In My Heart


Each Friday I will be posting on the week’s discussion from the book of Philippians at Philter 48.  This is the first week of postings.  You can check out the other posts, by clicking on the link provided.

The authors:  Paul and Timothy, bond-servants (slaves) of Christ Jesus,

The recipients:  To all the saints in Christ Jesus who are in Philippi, including the overseers and deacons:

 We, you and I, are the recipients of this book.  We are considered saints.  Holy ones.  What an amazing description!  Would you describe yourself this way? 

This letter is also for the overseers and deacons: the leaders of the church.  The overseers are considered “elders” and the deacons were established to help the elders.  If the deacons will do the hands-on work, then the elders can give more time to teaching and prayer.  (Titus 1:6-7; Acts 20:17,28; 1Tim 3:1-7)

v. 2-5  Grace to you and peace from God our Father and the Lord Jesus Christ.  I thank my God in all my remembrance of you, always offering prayer with joy in my every prayer for you all, in view of your participation in the gospel from the first day until now.

What a beautiful way to describe his feelings!  We see the constant prayer going up as Paul remembers, as he’s reminded of the Philippians and their participation in the gospel.  With each mention of them he prays constantly.  Now wouldn’t that be a great way to live?  As someone comes to mind, offering up a prayer of thanksgiving for that person.  I’m not talking about a formal show, just a thankful response in your heart, “Thank you, Lord, for Nor and Darla.  They’ve been so dear to me.”  Simple.  Instantly my heart feels lighter and a smile crosses my face.  Try it.  I think you’ll be surprised at the lifting in your spirit.

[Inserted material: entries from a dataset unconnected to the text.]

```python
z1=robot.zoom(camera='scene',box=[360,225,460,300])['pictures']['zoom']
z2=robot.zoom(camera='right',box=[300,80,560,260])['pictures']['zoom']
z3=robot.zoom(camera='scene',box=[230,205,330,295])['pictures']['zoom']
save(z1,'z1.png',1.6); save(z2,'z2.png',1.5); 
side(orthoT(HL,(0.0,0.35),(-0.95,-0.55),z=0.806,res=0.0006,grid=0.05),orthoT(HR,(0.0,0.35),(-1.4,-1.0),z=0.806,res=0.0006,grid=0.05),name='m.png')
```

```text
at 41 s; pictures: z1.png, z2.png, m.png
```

v.6  For I am confident of this very thing, that He who began a good work in you will perfect it until the day of Christ Jesus.

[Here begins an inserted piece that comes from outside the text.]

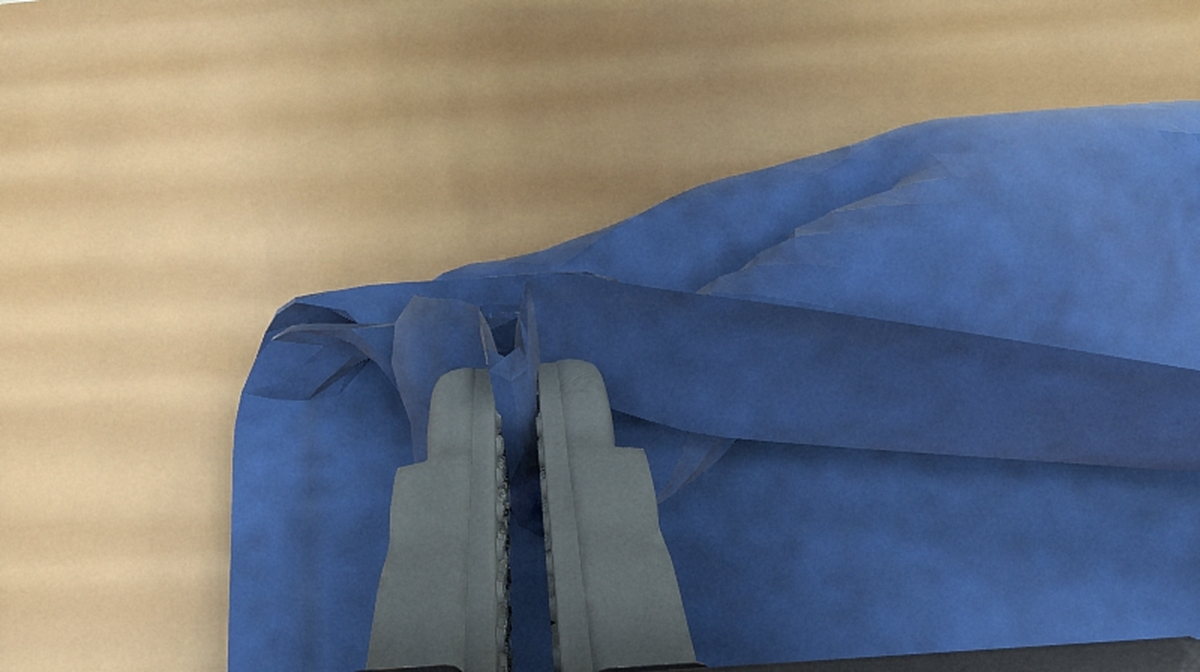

This verse is a favorite for many people, myself included.  It speaks clearly of the sanctifying work in the Christian’s life.  God sets us apart for a good work.  He began the work and He will complete the work.  When?  Until the day of Christ Jesus.  From the beginning of the work until the day we see Christ, we are being perfected.  Not that we will achieve it this side of heaven, notice the timing.  It is a good work and Paul is confident it will be completed.

v.7  For it is only right for me to feel this way about you all, because I have you in my heart, since both in my imprisonment and in the defense and confirmation of the gospel, you all are partakers of grace with me.

Sometimes I’ve wondered if  I’m a sap.  I have such strong feelings for people.  I’m not at all the “tough American” living on the frontier — although I do like to let people know I’m a Texan.  (There’s something in the word “Texan” that just sounds tough.)  But I cry for people…lots.  I understand Paul when he says it’s only right to feel this way.  I didn’t know my heart could hold so many people in it, and still keep beating.  But it does.  I love people.

Paul is in prison at this writing.  We get our first clue in verse 7: both in my imprisonment and in the defense and confirmation of the gospel “…in my imprisonment” in the Greek literally means, “in my bonds.” He is bound, fettered, chained as he writes this book.  Yet he speaks of joy (v.4).  We aren’t past the introduction to the book and Paul is speaking of joy while in chains!  As will be seen, joy while in difficult circumstances is the theme of this book. 

v. 8  For God is my witness, how I long for you all with the affection of Christ Jesus.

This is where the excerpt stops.